What makes you human?

It all started on 16 September 2013. I took a tentative first step and was instantly hooked; besotted even. In the space of a couple of hours, my life was transformed, flooded with joy and laughter - and my poor, long-suffering friends have had to put up with me going on about it ever since.

I had discovered dance.

Specifically, I had discovered Ceroc, a mix of modern jive, salsa and lots of other kinds of partner-dancing. I've learned and participated in several other forms of dance before, from ceilidhs to line dancing and Filipino bamboo dancing to Jewish dance, and have enjoyed it all, but Ceroc has been by far the most fun - and perhaps the best exercise!

In the seven months since that first, nervous foray I have made new friends, learned new skills, lost some old weight, and laughed a lot. What's not to love?

Vince Cable, writing for the New Statesman's series in conjunction with Radio 2 this week, goes a step further: a love of dance, he says, is what makes him human. "On the dance floor," he explains, "age, colour, nationality, status and education are of no consequence, only a shared ability to respond to the rhythms of music."

Is dancing a purely human instinct? I don't know. Bees perform a complex 'dance' to communicate the location of food. Birds often appear to be flying in a playful yet co-ordinated manner that perhaps owes more to pleasure than efficiency, and I'm sure those with more than my tiny grasp of the natural world can give more examples of birds, beasts and bugs performing dance-type movements. Perhaps moving your body in time to music isn't a solely human pursuit after all.
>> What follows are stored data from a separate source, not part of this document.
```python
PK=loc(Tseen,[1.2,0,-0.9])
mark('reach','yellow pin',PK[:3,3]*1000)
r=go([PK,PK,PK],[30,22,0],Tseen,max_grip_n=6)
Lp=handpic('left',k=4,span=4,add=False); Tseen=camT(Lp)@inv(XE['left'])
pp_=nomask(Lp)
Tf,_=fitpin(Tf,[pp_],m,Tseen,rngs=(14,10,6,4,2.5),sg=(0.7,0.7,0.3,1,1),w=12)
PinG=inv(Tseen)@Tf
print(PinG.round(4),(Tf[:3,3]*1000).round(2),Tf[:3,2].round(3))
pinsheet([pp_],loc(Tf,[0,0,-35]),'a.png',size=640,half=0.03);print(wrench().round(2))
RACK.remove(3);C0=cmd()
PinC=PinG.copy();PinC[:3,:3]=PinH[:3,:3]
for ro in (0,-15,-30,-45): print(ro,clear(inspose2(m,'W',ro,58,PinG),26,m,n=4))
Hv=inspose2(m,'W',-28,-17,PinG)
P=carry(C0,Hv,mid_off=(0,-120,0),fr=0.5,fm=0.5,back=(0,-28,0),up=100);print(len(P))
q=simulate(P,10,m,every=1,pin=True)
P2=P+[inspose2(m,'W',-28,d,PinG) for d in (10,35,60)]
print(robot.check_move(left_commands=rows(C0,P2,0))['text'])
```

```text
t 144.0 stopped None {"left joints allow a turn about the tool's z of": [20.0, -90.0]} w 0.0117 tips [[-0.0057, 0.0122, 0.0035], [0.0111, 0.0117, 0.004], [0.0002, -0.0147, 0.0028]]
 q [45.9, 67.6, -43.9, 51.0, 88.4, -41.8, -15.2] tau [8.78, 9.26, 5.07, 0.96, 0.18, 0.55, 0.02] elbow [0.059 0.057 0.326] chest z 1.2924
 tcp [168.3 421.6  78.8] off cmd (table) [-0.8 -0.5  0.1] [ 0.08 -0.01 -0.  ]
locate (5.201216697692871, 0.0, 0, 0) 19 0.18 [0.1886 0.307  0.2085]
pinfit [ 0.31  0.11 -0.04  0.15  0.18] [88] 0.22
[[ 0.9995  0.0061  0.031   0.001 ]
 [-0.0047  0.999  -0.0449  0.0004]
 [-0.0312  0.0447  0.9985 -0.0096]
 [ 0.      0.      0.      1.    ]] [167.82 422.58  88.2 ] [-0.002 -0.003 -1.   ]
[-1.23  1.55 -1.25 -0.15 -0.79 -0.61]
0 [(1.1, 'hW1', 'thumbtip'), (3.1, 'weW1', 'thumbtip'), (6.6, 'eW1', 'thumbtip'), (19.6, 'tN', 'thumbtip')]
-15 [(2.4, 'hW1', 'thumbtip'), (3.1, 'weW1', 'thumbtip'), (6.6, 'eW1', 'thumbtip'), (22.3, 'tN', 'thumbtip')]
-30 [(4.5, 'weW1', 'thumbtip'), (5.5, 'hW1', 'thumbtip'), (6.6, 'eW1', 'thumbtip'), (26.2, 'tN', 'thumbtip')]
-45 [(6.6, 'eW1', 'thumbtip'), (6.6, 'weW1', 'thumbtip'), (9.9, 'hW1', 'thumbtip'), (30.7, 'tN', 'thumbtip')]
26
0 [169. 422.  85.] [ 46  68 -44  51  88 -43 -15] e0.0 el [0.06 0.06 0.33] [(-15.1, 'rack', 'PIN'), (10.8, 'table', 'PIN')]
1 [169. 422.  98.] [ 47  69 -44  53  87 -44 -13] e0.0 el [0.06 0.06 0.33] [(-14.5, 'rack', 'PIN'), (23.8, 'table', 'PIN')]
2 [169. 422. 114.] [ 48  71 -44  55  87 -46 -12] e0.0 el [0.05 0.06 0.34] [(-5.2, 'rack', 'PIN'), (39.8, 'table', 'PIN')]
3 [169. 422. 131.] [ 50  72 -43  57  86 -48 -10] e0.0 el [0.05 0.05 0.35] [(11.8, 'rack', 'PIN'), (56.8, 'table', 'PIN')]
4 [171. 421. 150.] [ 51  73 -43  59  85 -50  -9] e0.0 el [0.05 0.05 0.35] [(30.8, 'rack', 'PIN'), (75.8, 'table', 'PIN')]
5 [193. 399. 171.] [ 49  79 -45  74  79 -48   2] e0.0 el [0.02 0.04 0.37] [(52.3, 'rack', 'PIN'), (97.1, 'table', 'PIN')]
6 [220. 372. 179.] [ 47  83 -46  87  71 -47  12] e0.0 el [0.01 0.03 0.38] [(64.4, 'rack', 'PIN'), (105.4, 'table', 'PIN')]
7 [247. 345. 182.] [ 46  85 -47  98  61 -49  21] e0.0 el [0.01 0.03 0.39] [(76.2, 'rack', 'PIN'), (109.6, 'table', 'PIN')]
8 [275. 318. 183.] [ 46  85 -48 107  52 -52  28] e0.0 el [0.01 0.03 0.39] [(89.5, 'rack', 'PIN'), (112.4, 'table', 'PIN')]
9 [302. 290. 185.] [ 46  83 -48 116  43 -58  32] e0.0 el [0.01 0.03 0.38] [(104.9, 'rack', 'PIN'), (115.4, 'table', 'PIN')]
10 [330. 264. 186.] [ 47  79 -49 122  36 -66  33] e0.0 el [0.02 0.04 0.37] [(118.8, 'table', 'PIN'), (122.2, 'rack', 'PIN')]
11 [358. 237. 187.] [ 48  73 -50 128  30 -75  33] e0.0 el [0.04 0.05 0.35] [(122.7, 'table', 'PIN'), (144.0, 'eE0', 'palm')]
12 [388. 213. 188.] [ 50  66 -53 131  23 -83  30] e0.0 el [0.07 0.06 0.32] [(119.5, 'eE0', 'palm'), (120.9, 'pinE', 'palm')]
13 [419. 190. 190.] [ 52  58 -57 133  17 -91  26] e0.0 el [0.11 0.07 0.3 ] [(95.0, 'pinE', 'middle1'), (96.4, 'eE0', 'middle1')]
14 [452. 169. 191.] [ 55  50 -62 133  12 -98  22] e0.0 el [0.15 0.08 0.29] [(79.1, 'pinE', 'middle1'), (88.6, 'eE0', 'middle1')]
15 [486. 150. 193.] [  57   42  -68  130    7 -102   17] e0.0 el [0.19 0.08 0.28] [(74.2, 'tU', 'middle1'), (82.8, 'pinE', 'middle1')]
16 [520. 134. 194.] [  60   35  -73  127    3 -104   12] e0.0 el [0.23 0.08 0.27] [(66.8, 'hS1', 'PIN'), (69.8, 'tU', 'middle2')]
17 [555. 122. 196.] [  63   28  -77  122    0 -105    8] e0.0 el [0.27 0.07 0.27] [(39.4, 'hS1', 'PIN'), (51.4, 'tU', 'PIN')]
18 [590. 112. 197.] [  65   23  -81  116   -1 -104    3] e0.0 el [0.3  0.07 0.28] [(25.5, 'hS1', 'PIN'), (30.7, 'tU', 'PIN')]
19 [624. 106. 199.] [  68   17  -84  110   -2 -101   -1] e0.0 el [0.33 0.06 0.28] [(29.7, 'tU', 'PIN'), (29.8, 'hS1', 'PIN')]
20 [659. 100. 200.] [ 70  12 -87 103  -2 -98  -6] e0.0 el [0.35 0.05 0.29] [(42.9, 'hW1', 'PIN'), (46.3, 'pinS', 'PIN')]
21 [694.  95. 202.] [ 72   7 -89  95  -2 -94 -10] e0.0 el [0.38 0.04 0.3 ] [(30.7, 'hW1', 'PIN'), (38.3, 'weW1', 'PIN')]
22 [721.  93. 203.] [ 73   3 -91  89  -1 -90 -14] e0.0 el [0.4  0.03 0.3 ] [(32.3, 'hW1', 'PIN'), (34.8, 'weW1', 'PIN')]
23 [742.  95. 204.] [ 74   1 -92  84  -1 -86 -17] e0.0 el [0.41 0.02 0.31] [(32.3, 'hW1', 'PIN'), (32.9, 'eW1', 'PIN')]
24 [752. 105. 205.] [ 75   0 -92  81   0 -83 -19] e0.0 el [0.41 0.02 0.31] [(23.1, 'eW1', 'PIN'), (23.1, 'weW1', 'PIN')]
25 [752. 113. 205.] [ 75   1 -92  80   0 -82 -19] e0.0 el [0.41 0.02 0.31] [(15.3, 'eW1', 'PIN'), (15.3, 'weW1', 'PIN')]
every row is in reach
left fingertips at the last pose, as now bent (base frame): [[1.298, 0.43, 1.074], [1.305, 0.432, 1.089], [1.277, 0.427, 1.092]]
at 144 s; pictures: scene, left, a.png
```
Yet if to be human is to be 'in the image' of God, then dancing, though it may tell us little about ourselves, must tell us something about our creator.

He is a God who, contrary to many people's belief, enjoys pleasure. He enjoys self-expression. He enjoys community (dancing – although it can be done alone, is much better in a group), and he enjoys the different roles that different members of the group take on. In order to make the whole thing work – for each person moving forwards, there needs to be an equal and opposite person willing to move backwards, or you end up with a lot of bruised toes. In Ceroc in particular, each couple comprises a leader and a follower and, as the teacher of my class often points out, each is equally important.

You may have been born with a tin ear, two left feet, and no sense of rhythm. If that's you, don't worry; contra Vince Cable, dancing isn't what makes you human, or even what makes you valuable to a God who created dance, created music and delights in those who worship him with these talents.

What makes you human is that you are created in God's image, and nothing can add to or detract from that essential truth. Your abilities, aptitudes and attitudes don't change it. Your tastes, temperament and theological stance don't affect it. In Vince Cable's words, "age, colour, nationality, status and education are of no consequence". You are the pinnacle of God's creation from the moment your DNA fused and formed that unmistakeable homo sapiens pattern, and you will remain so until the last breath leaves your body.

And that's worth dancing about, surely?